Pourrez-vous bientôt rejoindre votre seconde résidence ? La Wallonie et la Flandre en ont marre d’une mesure “inutile”

La ministre flamande du Tourisme, Zuhal Demir (N-VA), appelle à la levée, “le plus rapidement possible”, de l’interdiction de se rendre dans sa seconde résidence à la mer ou dans les Ardennes.

Filip Bunkens on Unsplash

Cette interdiction ne se justifie plus, estime la ministre sur Facebook, soutenue par le ministre-président flamand Jan Jambon. Quant à la Wallonie, elle demande que des perspectives soient apportées aux propriétaires de seconde résidence, là aussi “le plus rapidement possible“.

La semaine passée, le Conseil national de sécurité a décidé de ne pas autoriser les séjours dans les secondes résidences avant le 8 juin au plus tôt, ce qui a poussé plusieurs centaines de propriétaires à s’unir pour mettre en demeure l’Etat belge.

Une mesure inutile ?

Ce lundi, la ministre flamande du Tourisme Zuhal Demir et le ministre-président régional ont à leur tour estimé que cette interdiction n’est plus tenable. “Si vous voulez empêcher les gens d’aller dans leur propriété ou leur caravane, vous devez pouvoir le justifier. Et cette justification est aujourd’hui totalement absente. Au contraire, des voix importantes dans le débat, comme celle du virologue Marc Van Ranst, estiment que cette interdiction est une ‘mauvaise mesure’ et qu’elle est inutile d’un point de vue virologique“, a ainsi écrit Zuhal Demir sur Facebook.
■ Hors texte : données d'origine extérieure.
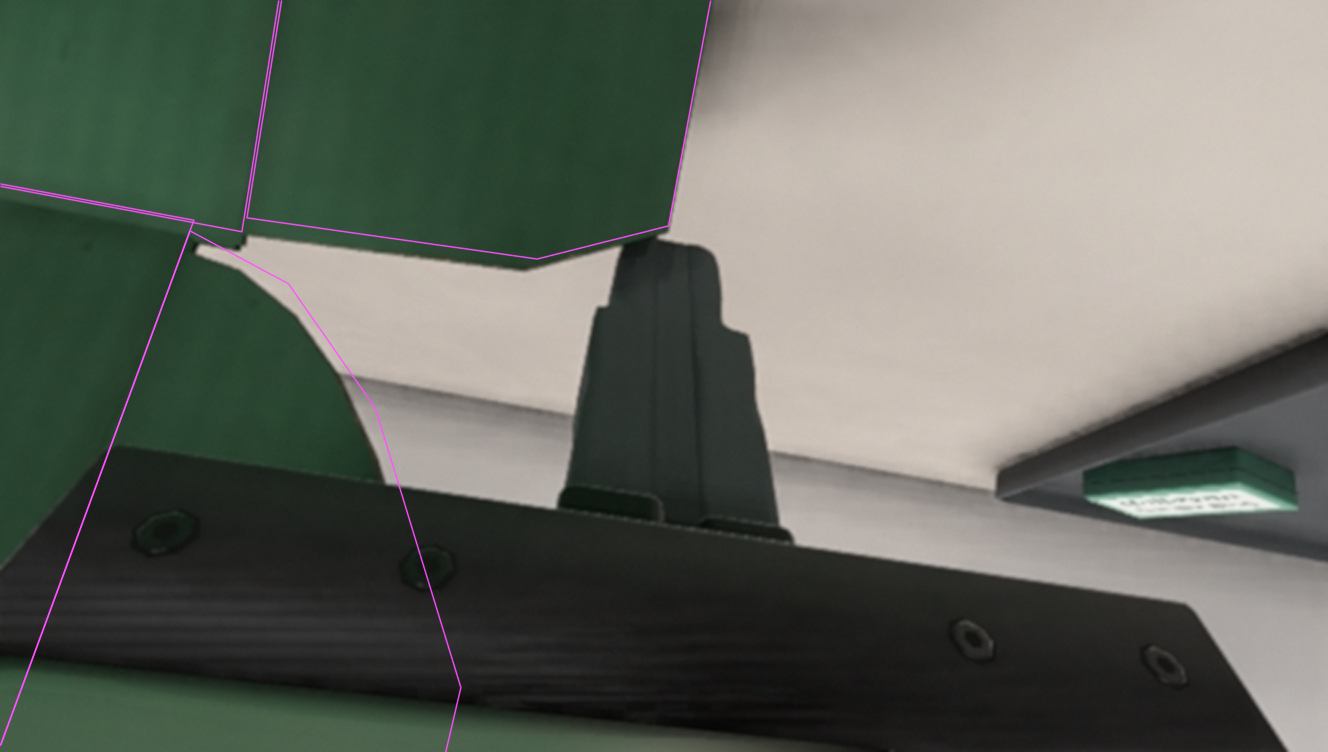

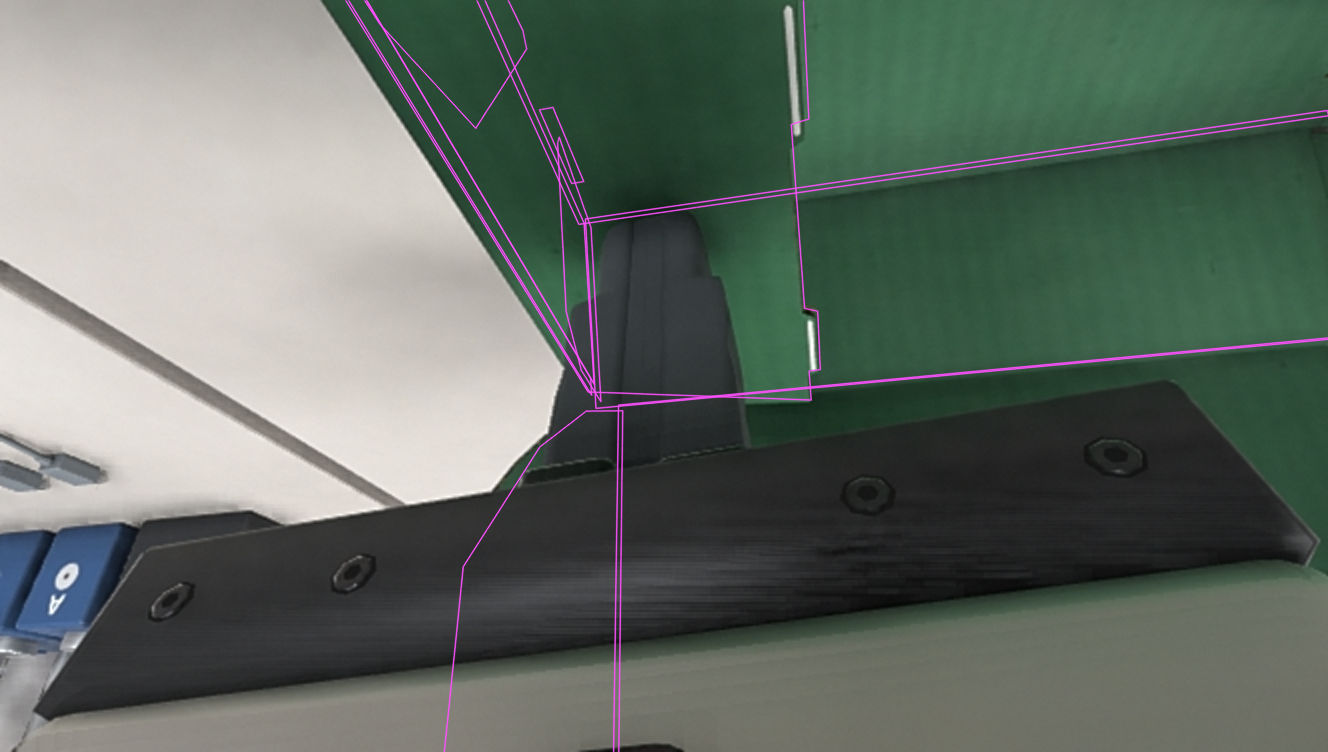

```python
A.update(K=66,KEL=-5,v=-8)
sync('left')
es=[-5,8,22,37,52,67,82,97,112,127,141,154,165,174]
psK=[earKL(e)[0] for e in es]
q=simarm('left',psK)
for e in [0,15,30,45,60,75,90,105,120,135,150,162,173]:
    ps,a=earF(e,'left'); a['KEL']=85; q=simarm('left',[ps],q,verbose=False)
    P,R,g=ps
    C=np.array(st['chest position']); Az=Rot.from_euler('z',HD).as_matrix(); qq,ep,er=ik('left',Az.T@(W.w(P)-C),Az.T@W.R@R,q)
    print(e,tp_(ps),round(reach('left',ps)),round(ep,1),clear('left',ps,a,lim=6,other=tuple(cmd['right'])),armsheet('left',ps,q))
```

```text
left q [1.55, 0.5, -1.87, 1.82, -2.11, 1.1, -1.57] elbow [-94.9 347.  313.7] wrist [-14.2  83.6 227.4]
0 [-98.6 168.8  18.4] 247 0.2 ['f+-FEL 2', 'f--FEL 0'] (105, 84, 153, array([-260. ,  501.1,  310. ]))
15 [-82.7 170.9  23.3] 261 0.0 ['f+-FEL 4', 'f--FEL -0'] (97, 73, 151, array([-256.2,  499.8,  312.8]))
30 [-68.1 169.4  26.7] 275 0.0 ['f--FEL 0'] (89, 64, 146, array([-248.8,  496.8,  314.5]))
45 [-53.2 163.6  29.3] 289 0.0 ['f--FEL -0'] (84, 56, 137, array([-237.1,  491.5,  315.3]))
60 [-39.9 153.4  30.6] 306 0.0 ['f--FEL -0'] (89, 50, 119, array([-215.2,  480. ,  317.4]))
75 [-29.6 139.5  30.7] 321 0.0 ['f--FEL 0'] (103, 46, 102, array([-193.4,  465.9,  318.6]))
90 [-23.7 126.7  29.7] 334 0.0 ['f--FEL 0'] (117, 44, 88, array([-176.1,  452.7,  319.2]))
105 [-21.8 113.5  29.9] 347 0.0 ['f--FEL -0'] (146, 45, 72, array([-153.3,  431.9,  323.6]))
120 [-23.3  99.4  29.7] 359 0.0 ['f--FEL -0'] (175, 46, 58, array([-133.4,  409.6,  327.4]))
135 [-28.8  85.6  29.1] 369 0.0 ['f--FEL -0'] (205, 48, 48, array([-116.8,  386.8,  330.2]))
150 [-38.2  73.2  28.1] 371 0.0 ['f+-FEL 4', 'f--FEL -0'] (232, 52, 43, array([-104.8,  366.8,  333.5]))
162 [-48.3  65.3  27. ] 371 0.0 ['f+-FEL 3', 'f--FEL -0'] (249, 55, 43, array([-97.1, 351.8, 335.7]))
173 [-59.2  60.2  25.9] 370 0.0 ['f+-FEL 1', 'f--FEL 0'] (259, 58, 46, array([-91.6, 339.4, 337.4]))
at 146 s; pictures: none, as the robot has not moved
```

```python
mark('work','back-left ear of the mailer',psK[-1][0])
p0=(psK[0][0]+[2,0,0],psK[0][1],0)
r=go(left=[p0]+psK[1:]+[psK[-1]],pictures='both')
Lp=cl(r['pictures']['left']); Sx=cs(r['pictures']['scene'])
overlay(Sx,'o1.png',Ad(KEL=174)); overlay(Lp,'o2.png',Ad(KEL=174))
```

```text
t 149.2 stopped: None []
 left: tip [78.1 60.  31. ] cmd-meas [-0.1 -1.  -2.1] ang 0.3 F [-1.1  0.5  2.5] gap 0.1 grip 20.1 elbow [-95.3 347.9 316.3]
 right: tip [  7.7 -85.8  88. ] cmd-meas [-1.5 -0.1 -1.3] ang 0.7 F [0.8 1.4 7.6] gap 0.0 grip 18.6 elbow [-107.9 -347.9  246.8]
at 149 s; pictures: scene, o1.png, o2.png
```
Naturellement, des mesures sont nécessaires pour éviter que les gens se rassemblent dans les lieux touristiques mais c’est la responsabilité des autorités locales et surtout des gens eux-mêmes“, a-t-elle ajouté en rappelant que les propriétaires de secondes résidences, dans les lieux touristiques, “font partie du système économique“.

Même son de cloche en Wallonie

Une position que partage la Wallonie même si le propos est plus feutré. La ministre wallonne du Tourisme, Valérie De Bue (MR), indique ainsi recevoir “de nombreuses sollicitations de la part des propriétaires de secondes résidences qui se posent des questions et ne comprennent pas le maintien de cette interdiction“. “Nous entendons leurs interrogations et nous souhaitons que des perspectives claires leur soient apportées le plus rapidement possible“, a expliqué le porte-parole de la ministre De Bue.